But the bigger problem was the questionable cost/benefit rationale. U.S. fleet turnover—the time from when a new vehicle rolls off the lot until it is scrapped—averages 20 years. This means even after V2V became mandatory in all new vehicles, it would take decades for the technology to prevent many accidents. As Alain Kornhauser of Princeton notes, the technology does not improve safety unless both vehicles that are about to crash have it. At a 10% penetration level, there is only a 1% chance that both vehicles in a crash would have it. At a 50% penetration, there is only a 25% chance of both vehicles being equipped. It would take a 70% penetration level before 50% of vehicles in a crash would have the technology and that would take at least 10-15 years.
For awhile it looked as if the march off the DSRC cliff was inevitable. In 2013, at the 2nd Annual Automated Vehicle Conference, DOT was invited to present on automated vehicles but all they discussed was connected vehicles. In 2015, Transportation Secretary Anthony Foxx stated that DOT and NHTSA were planning to fast-track a rule requiring all new vehicles to speak to each other using DSRC. And in 2016, DOT issued a proposed rule, making V2V communications mandatory for new vehicles.
While DSRC was favored by many ITS experts and some automakers, Silicon Valley AV companies, particularly Google, never planned on using DSRC. Technology companies viewed it as a barrier to newer technology, such as 5G wireless. And many folks outside of the ITS Joint Program Office never saw the practical value in DSRC. In a laboratory setting, with all vehicles equipped, it works well. In the real world, that was questionable.
Over the past year there were signs that DOT was changing its tune. At the 6th AV conference in San Francisco this year, DOT focused 90% on AVs and only 10% on CVs. DOT also used the term CAV (Connected and Automated Vehicles), for the first time.
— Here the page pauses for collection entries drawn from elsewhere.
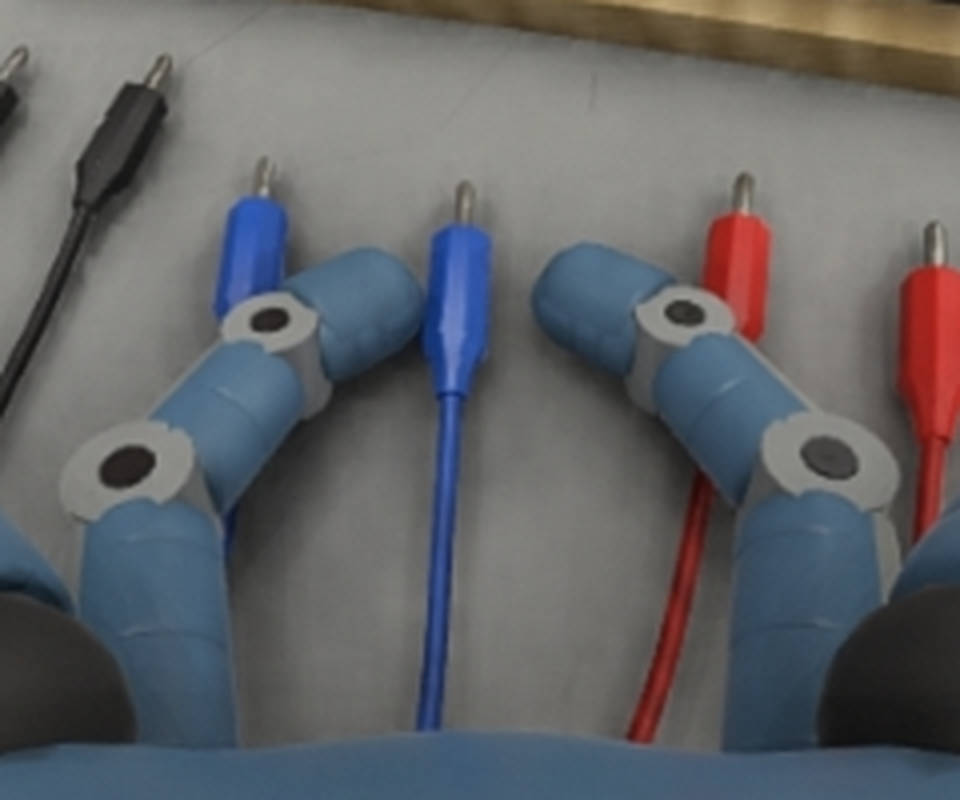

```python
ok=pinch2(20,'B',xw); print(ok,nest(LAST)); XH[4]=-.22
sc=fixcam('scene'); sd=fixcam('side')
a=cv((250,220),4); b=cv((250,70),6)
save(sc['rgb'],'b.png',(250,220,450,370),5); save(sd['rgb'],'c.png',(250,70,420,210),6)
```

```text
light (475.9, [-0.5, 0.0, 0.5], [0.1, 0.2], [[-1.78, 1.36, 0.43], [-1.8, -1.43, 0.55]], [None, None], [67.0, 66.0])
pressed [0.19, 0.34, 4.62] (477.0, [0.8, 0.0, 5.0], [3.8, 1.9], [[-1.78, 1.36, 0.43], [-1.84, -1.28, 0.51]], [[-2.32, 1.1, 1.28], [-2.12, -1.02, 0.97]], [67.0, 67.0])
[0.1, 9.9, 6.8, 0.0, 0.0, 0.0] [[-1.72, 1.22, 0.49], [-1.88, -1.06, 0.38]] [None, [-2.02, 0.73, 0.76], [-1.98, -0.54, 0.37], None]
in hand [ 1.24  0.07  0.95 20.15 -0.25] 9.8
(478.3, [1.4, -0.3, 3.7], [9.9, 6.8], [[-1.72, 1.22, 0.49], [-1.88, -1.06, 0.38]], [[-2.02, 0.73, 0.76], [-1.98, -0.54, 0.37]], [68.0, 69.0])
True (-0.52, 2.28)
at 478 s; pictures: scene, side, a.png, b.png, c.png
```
The election of a new President from a different party brought some fresh political faces into DOT. At an estimated $108 billion cost, DSRC would have been the second-most-costly regulation of the past decade, notes Marc Scribner of the Competitive Enterprise Institute. With the benefits far off in the future, the new Administration determined that the DSRC mandate’s costs exceeded its benefits.
Jones Act Reform, If Not Repeal
Hurricane Maria’s devastation of Puerto Rico called attention to the highly protectionist 1920 Jones Act, which requires all shipping between U.S. ports to be carried out on ships (1) built in the USA, (2) owned and operated by U.S. companies, and (3) crewed by U.S. sailors. The Jones Act dramatically increases the cost of shipping (and hence the cost of living) for residents of Alaska, Guam, Hawaii, and Puerto Rico. After some hesitation, President Trump authorized a 10-day suspension of Jones Act provisions to provide a bit of emergency relief for Puerto Rico. But the law deserves to be repealed completely.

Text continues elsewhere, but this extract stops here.